The latter point is perhaps the most worrying for providers, particularly now that the next phase of the FCA’s work will focus on whether the market is serving customers in the best possible way. This competition investigation will explore providers’ strategic pricing decision-making and go further to look at technical pricing assumptions as well as their operations and risk controls. In short, within a year we should know what the average profitability of annuities is today and what is an acceptable profit on these products, in the eyes of the regulator at least.
The Pensions Minister Steve Webb is not short of ideas for reforming the market. Hot on the heels of his proposal that it should be possible to switch annuities at will, which was widely derided by the industry who said that it will force prices up to 25% lower; Webb has made the much more sensible proposal of providing a 12-month cooling off period for annuitants within which they can switch annuity providers. This idea does make real sense given the pressure-cooker environment in which many retirees might be making their initial product choice.
Webb paints the scenario of workers approaching retirement and suddenly realising their regular working income is about to stop for good and they must buy an annuity and have it in place within the first month of leaving their final job. It will take at least a month to process the paperwork to confirm the annuity and ensure an income in the first month or two of retirement. They rush headlong into taking the first offer of an annuity which invariably comes from their existing provider.

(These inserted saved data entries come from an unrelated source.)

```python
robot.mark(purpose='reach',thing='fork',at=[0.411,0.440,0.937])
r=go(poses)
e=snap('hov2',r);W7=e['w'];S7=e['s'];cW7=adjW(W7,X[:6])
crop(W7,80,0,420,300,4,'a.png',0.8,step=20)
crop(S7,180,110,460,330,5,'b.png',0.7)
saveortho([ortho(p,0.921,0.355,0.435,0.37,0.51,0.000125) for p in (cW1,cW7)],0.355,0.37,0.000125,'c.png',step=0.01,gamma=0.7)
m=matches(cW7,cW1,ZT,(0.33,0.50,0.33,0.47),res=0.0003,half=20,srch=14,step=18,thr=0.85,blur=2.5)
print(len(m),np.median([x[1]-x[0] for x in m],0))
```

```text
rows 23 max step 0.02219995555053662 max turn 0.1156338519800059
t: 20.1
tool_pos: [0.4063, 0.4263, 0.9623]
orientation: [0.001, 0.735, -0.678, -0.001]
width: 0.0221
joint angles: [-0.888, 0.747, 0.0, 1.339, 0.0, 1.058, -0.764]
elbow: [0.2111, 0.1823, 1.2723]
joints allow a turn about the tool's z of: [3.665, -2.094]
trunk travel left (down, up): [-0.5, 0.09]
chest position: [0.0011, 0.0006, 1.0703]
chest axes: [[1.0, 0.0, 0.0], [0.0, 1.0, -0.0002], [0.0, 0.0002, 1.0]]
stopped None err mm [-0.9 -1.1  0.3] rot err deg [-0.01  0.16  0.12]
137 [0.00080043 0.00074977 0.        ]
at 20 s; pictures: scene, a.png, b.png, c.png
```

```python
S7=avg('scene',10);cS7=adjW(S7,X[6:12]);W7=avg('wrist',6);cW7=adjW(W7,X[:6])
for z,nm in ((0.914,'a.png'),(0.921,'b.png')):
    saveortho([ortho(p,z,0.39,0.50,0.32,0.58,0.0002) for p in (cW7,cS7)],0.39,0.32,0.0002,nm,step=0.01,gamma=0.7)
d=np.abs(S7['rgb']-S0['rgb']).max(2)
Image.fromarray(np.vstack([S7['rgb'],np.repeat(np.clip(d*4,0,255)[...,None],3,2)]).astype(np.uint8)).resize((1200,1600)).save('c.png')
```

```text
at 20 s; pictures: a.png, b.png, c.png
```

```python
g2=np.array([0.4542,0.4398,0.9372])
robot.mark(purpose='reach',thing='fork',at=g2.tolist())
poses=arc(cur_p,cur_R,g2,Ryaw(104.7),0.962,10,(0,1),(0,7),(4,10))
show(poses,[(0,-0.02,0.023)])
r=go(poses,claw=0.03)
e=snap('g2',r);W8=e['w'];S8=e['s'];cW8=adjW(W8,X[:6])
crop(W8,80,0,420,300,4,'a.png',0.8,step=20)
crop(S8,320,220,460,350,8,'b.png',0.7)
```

Although the ‘full employment straight to total retirement’ scenario is becoming rarer today as people tend to step back from full-time employment by stages; Mr Webb’s scenario certainly helps explain why more than 240,000 of the 400,000 or so people buying annuities each year are failing to explore the open market for the best possible deal even though 80% of that 240,000 (192,000) would definitely be better off if they did so– some of them to the tune of thousands of pounds.
So what can we expect from the FCA’s guidance and policy statements in a year’s time? As well as revelations about previous worst excesses of the market in terms of profits, might we have some sort of charges cap imposed and how would this work given the complexity of these products?
The ABI previously created the Wake Up Pack which was designed to communicate the options to those approaching retirement. Why has this worthy communication initiative not achieved its end? Are there actually two streams of communication: one encouraging use of the Open Market Option and the other getting people to explore the potential of other options including enhanced annuities?
All we know is the winds of change are not blowing hard enough or quick enough for many of us. Financial Adviser indicated the market is looking for the FCA to deliver some quick reform ‘wins’. One such might be bringing annuities properly into the RDR fold by banning excessive introduction fees and commission payments which annuitants are exposed to right now.
We should hear which way the wind is blowing within six months when the FCA reports on its initial findings. It seems a long time to wait while annuities remain in the limelight as the baby boomer bulge reach retirement at a rate of nearly half a million a year and so many of them are currently set for sub-optimal retirement incomes.